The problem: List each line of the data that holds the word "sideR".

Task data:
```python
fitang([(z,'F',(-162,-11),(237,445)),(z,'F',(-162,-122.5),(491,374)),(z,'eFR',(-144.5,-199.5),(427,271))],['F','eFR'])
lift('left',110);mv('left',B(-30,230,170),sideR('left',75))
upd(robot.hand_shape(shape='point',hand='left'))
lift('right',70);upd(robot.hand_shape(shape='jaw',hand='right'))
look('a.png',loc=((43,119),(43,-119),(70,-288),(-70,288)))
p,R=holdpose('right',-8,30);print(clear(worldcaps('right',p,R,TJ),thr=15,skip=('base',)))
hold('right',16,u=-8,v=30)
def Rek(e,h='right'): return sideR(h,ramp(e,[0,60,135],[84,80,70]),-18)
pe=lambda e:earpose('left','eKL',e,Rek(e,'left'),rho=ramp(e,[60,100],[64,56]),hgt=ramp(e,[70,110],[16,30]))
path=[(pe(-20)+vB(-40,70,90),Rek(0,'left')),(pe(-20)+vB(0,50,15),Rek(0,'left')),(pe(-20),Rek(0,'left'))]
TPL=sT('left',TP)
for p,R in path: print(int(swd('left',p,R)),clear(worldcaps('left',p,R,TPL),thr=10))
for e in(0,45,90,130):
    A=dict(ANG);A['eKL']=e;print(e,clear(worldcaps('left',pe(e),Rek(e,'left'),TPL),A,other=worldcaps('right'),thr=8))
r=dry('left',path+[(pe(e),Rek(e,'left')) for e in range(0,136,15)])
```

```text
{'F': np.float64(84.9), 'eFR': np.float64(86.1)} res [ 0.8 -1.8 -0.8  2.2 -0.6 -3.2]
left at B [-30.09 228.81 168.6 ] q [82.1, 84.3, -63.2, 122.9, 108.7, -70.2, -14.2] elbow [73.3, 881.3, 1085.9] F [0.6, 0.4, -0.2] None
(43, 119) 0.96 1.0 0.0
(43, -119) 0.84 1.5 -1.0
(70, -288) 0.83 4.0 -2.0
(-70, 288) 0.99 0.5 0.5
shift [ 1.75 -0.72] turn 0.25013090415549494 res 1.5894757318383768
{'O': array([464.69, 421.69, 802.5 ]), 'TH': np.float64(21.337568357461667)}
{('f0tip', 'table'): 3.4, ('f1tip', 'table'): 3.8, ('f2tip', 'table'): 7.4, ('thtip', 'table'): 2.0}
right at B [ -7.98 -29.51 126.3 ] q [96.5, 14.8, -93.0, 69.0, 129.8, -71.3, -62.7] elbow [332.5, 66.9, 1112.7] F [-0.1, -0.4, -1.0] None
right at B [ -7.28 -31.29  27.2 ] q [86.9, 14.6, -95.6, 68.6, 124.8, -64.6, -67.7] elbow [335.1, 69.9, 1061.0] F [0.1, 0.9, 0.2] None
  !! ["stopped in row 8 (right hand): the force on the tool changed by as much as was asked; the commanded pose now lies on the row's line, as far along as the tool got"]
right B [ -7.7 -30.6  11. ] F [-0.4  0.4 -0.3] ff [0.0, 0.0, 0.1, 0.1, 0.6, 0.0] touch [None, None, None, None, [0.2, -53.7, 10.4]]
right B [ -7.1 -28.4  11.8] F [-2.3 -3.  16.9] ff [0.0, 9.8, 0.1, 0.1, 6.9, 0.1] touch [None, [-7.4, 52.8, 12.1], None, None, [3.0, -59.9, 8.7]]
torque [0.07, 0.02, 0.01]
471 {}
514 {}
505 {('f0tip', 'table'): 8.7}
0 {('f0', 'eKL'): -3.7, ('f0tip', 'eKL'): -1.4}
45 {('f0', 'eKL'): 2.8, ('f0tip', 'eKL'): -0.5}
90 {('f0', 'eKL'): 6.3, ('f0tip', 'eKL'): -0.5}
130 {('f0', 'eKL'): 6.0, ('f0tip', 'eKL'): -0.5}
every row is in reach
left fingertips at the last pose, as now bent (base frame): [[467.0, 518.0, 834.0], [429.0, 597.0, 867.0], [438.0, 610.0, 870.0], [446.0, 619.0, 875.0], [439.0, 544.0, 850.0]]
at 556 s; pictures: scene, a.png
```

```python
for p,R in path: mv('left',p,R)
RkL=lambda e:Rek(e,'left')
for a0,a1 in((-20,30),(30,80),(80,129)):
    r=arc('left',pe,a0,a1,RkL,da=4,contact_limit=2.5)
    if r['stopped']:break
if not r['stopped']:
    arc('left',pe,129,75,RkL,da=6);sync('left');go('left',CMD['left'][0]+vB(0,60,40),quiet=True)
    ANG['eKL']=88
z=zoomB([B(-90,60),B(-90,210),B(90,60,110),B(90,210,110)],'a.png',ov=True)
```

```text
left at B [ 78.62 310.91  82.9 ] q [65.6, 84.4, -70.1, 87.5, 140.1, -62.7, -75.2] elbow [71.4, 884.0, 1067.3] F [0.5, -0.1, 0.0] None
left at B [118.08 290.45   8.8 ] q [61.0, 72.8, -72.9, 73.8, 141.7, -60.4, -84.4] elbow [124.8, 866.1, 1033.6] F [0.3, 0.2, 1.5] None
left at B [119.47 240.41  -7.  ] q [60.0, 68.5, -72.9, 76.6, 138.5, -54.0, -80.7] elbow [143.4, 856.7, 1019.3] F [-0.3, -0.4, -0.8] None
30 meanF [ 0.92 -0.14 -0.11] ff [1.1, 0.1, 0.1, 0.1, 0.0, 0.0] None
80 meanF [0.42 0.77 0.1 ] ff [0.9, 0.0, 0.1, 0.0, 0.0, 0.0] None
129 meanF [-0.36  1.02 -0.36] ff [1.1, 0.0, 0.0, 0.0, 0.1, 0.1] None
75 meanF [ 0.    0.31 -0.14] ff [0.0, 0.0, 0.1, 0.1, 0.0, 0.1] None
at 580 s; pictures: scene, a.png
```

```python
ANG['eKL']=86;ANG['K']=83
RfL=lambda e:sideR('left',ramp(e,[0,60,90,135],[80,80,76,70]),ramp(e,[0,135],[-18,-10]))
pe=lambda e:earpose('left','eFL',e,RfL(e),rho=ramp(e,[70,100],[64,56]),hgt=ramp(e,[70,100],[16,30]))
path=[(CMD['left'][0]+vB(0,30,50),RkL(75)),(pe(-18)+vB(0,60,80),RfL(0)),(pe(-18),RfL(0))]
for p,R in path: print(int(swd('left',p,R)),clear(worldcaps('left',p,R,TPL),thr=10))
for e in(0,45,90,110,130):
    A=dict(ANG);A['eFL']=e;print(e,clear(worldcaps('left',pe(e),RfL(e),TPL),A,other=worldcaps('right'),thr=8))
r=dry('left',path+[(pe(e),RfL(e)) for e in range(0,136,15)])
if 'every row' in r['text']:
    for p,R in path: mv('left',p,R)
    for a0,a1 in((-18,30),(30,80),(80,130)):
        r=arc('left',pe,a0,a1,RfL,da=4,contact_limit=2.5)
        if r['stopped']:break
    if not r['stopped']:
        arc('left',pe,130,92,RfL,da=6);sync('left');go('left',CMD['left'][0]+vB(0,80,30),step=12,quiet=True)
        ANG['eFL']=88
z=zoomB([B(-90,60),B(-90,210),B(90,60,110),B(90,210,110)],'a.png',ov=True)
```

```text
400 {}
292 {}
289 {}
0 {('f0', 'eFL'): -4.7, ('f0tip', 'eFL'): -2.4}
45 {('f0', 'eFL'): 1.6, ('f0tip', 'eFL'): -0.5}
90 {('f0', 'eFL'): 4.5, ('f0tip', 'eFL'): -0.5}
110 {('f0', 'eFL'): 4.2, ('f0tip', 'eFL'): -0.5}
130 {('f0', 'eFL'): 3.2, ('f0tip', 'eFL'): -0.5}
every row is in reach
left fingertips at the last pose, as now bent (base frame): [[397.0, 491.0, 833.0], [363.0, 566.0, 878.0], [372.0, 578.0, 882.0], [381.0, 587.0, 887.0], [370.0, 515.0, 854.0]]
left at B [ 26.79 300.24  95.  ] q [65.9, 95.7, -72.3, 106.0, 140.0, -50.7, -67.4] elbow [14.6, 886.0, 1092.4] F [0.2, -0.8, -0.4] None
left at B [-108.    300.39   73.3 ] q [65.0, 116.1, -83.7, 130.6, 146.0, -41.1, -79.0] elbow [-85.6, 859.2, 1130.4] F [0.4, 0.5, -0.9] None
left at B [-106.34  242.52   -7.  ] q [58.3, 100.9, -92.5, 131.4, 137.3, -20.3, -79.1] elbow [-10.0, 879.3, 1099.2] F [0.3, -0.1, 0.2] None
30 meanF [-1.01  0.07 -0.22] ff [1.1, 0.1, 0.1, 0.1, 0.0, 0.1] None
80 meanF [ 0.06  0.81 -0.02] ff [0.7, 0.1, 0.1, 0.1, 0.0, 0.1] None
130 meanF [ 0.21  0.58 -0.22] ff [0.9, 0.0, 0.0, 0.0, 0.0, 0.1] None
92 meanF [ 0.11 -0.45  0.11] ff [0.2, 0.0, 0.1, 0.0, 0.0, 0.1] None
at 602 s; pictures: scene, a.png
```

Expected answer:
lift('left',110);mv('left',B(-30,230,170),sideR('left',75))
def Rek(e,h='right'): return sideR(h,ramp(e,[0,60,135],[84,80,70]),-18)
RfL=lambda e:sideR('left',ramp(e,[0,60,90,135],[80,80,76,70]),ramp(e,[0,135],[-18,-10]))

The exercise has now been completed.